A pizza pan, a roll of paper towels, an old fryer basket, or a kitty-litter box duct-taped to the curb is not containment. We have removed all four of those from Bay Area rooftops in the last 12 months. None of them satisfy lease language and none of them satisfy NFPA 96.

The three real containment options

  • Drop-in absorbent box under a hinged fan — most common retrofit, $250–$600 installed
  • Surround-style stainless containment that catches drips from the fan curb — better for high-volume fryer or charbroiler fans, $600–$1,200
  • Grease-diverter system that pipes captured grease to a roof-edge collection container — for very high-volume operations or sensitive roof systems, $1,500+

All three need media replacement on the same cadence as your hood cleaning. The box does not work if no one is changing the pad.

Getting compliant before the inspection

If you are signing a new lease or renewing an old one, get the containment installed and photographed before the landlord's walk-through. It is one of the few compliance items that takes under an hour and costs less than a single rooftop repair callout.

If you already have containment but you are not sure it is documented, ask your cleaning vendor to add a containment-condition photo and a media-replacement note to every report going forward.

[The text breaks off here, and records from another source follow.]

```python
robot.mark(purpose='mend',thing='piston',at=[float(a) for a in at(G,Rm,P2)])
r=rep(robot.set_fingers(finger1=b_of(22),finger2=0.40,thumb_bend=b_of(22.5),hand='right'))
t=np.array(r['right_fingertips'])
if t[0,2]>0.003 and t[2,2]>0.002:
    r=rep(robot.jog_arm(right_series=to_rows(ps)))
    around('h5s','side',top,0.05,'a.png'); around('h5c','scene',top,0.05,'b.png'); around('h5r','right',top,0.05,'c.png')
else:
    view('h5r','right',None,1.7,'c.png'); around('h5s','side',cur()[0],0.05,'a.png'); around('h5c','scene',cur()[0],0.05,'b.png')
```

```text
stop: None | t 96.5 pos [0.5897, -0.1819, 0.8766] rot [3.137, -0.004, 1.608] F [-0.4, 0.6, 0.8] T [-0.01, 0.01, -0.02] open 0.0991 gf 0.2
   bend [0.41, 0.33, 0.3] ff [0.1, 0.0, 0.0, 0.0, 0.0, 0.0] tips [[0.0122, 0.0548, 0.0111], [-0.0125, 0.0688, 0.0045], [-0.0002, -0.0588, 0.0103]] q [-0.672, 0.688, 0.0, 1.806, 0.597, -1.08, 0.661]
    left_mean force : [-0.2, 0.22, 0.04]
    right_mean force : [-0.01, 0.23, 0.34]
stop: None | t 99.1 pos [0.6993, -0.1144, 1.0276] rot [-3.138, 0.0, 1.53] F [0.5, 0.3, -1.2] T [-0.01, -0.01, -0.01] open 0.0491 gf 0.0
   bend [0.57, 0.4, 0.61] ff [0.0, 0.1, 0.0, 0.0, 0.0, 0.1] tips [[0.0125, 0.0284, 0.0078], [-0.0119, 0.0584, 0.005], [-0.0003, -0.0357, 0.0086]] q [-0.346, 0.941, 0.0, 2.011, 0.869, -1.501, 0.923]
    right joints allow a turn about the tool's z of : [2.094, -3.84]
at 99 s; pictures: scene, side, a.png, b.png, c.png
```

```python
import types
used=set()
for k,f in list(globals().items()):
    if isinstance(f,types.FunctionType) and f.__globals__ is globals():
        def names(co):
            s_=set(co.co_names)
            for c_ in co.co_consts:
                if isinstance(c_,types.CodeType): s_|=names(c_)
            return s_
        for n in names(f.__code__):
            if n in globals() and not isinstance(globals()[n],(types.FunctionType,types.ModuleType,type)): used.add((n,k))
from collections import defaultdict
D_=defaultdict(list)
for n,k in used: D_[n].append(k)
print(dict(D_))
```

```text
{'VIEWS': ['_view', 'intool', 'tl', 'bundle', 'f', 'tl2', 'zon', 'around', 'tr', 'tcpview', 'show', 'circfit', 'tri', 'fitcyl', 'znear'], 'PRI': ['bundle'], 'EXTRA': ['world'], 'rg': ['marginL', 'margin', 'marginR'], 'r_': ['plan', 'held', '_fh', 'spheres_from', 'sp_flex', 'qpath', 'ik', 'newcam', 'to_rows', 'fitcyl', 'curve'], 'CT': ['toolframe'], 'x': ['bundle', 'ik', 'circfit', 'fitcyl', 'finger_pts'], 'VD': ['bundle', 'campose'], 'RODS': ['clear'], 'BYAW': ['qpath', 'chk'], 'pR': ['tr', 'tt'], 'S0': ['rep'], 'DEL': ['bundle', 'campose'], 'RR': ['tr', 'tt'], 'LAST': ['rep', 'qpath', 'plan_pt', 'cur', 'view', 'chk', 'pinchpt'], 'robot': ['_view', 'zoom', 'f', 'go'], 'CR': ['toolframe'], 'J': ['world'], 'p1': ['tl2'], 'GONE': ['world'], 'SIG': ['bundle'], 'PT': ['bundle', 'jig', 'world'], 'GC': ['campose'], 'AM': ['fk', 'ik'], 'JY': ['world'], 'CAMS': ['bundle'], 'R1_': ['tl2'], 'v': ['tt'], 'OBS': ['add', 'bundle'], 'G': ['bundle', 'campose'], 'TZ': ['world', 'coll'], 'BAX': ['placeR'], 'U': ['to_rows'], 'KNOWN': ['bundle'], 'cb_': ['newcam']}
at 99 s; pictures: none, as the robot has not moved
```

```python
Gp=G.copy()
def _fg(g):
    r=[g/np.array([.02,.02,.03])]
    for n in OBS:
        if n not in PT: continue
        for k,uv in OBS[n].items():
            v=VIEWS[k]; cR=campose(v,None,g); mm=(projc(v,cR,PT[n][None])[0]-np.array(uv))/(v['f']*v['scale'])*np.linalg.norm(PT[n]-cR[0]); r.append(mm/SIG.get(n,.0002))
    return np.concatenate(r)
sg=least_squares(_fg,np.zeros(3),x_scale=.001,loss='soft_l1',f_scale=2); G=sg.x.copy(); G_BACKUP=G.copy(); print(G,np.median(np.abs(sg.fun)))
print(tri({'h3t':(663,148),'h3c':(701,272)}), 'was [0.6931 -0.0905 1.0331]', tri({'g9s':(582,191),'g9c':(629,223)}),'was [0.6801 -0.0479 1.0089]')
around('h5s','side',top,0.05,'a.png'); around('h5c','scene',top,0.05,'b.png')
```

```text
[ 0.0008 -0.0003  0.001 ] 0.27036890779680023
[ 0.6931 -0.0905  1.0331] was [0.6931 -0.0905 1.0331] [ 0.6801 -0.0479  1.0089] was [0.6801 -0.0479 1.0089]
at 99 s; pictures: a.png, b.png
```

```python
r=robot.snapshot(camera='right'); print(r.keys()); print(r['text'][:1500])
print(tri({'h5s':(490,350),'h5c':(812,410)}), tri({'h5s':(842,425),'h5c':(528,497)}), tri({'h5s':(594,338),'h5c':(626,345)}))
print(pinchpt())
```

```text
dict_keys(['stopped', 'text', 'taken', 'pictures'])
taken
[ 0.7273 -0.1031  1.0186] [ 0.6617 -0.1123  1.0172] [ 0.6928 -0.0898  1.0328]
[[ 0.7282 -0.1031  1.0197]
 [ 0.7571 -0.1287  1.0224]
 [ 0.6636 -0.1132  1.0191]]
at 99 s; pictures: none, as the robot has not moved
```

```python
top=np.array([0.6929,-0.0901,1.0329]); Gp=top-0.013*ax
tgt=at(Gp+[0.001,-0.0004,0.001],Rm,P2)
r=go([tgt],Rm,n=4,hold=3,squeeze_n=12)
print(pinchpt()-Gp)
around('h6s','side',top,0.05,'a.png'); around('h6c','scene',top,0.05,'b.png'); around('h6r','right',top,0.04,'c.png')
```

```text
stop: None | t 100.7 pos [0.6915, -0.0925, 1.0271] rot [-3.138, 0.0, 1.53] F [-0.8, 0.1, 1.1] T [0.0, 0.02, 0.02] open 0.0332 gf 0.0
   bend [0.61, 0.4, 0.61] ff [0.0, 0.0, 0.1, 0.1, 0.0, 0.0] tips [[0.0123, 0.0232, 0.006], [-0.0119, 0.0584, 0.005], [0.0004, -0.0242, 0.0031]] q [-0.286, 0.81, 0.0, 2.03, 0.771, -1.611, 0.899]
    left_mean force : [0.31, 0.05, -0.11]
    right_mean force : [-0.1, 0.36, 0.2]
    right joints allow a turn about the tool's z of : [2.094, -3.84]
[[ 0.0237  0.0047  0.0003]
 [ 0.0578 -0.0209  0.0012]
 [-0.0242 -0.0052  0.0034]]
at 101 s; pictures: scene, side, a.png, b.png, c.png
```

Send the landlord a copy of the next report unprompted — it puts you in front of any future dispute.

Who pays when there is already damage

If the roof is already grease-stained when you take the space, get it in writing — photographed, dated, and attached to the lease as an exhibit. Without that exhibit, the default assumption in most California commercial leases is that any grease damage discovered during your tenancy is yours, regardless of when it actually occurred.

A 15-minute roof walk with the landlord on day one of the lease has saved Bay Area operators six-figure repair bills more than once.